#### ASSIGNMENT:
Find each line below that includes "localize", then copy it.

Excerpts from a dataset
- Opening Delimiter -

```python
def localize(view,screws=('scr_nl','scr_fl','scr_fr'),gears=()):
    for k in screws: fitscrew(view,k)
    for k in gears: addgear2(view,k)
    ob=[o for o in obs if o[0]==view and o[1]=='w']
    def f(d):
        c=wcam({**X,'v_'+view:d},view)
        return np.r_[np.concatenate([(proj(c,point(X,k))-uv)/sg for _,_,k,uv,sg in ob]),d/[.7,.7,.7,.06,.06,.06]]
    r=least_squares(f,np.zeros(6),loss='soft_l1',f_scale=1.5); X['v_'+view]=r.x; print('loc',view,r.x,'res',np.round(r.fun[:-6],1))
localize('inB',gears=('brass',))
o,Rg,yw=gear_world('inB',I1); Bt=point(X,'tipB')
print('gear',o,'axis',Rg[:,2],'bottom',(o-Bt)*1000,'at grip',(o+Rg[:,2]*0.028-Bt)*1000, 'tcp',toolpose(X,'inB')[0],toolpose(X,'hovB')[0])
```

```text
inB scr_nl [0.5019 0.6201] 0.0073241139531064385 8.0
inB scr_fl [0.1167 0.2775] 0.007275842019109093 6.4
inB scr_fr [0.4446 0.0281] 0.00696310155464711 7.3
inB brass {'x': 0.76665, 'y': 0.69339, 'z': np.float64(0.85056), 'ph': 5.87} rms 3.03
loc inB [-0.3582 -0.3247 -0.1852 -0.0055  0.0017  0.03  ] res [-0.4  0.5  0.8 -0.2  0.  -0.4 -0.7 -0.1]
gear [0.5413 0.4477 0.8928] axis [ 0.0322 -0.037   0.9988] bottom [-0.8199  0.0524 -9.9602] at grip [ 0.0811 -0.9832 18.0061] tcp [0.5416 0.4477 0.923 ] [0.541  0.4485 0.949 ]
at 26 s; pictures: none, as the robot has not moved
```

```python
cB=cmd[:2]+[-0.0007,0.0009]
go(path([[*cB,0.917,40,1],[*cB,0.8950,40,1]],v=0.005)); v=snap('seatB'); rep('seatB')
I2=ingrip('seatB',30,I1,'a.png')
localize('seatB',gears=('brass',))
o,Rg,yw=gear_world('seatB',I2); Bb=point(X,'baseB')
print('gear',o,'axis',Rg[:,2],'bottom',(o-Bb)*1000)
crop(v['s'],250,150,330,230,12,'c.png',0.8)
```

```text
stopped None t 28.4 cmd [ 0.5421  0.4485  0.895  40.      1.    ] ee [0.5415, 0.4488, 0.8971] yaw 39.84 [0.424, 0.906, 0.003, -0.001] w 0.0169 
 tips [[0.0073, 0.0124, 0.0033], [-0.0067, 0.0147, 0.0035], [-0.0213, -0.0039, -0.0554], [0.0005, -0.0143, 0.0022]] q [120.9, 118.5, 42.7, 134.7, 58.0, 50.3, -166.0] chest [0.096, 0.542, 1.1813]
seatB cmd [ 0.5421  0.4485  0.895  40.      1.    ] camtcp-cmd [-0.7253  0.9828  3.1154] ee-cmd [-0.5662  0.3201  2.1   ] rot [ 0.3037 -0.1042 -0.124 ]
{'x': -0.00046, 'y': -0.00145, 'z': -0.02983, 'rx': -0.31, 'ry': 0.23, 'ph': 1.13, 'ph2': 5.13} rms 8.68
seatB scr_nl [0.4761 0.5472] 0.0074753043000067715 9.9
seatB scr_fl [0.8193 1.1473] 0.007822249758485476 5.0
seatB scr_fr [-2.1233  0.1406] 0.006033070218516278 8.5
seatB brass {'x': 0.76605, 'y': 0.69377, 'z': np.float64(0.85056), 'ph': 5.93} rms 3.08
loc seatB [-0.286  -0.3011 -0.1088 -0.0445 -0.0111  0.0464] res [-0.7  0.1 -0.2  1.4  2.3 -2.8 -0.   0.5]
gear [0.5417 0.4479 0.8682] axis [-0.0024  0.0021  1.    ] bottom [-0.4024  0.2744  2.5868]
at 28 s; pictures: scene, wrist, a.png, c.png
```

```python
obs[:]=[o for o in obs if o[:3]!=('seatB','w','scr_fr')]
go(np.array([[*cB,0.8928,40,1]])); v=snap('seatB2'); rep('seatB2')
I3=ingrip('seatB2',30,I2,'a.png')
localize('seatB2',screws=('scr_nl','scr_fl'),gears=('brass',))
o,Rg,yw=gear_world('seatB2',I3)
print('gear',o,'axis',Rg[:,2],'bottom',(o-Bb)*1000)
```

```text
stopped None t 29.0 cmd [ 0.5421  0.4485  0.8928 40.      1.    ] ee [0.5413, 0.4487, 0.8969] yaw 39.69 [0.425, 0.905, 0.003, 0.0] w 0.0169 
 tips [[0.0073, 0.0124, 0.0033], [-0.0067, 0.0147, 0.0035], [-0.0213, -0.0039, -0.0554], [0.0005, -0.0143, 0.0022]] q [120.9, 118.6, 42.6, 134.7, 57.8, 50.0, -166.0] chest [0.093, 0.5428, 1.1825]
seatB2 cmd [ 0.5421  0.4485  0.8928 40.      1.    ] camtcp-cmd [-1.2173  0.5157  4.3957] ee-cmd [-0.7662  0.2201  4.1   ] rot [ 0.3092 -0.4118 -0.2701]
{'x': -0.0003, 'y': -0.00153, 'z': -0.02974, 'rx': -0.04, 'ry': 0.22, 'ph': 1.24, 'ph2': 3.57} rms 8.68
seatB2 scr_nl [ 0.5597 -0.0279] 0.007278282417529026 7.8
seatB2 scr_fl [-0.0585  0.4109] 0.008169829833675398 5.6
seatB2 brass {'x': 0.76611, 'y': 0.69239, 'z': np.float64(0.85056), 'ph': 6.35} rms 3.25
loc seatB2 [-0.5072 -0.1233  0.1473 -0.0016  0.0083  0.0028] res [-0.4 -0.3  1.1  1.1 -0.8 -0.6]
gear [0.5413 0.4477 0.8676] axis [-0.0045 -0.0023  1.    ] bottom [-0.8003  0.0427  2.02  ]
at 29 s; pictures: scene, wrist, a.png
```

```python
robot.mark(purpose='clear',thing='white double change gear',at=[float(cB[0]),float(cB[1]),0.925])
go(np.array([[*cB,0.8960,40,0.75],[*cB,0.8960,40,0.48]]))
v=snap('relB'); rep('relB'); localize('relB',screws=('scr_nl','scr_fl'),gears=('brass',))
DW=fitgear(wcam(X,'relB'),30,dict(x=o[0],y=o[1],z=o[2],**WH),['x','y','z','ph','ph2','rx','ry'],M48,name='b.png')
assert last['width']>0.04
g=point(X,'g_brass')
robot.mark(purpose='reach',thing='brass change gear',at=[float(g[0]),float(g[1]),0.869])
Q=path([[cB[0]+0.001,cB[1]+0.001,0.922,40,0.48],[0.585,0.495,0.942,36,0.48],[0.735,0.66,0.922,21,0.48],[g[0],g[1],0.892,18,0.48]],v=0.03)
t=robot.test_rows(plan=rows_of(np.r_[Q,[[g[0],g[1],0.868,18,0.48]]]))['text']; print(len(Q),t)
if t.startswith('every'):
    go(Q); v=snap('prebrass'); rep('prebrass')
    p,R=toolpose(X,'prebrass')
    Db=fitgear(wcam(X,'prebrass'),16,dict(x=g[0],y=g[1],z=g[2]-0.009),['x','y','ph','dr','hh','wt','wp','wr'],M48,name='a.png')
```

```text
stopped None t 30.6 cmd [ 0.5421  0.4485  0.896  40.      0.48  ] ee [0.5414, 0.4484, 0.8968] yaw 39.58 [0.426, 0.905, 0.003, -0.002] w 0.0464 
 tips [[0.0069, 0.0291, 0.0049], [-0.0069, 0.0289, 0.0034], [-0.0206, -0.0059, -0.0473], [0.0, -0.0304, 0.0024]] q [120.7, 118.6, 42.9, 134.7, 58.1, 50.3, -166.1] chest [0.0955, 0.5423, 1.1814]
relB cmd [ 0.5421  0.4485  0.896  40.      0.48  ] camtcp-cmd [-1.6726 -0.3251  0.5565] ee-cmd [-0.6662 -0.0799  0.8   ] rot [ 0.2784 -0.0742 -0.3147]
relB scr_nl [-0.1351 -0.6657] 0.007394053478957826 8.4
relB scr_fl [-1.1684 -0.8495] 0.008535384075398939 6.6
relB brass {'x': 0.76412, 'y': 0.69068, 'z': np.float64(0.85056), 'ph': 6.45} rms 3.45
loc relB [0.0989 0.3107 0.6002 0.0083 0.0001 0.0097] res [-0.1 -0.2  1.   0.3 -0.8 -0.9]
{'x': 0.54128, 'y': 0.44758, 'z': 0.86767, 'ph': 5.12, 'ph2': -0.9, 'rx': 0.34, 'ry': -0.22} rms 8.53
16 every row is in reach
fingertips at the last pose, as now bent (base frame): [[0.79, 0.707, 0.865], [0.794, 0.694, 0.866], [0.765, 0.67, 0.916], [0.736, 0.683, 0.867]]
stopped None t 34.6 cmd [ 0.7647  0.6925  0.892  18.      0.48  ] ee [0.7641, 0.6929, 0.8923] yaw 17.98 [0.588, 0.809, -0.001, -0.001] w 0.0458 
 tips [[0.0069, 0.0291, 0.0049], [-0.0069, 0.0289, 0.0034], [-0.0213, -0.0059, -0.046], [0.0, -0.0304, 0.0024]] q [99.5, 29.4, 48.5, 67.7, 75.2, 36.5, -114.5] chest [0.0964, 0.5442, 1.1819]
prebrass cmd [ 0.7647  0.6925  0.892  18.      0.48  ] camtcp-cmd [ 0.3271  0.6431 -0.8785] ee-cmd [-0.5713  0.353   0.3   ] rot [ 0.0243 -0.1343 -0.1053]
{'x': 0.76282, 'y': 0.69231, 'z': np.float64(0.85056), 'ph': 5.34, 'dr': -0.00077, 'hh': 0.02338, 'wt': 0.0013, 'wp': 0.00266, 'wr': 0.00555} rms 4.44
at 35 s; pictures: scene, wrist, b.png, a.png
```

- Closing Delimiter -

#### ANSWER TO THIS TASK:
def localize(view,screws=('scr_nl','scr_fl','scr_fr'),gears=()):
localize('inB',gears=('brass',))
localize('seatB',gears=('brass',))
localize('seatB2',screws=('scr_nl','scr_fl'),gears=('brass',))
v=snap('relB'); rep('relB'); localize('relB',screws=('scr_nl','scr_fl'),gears=('brass',))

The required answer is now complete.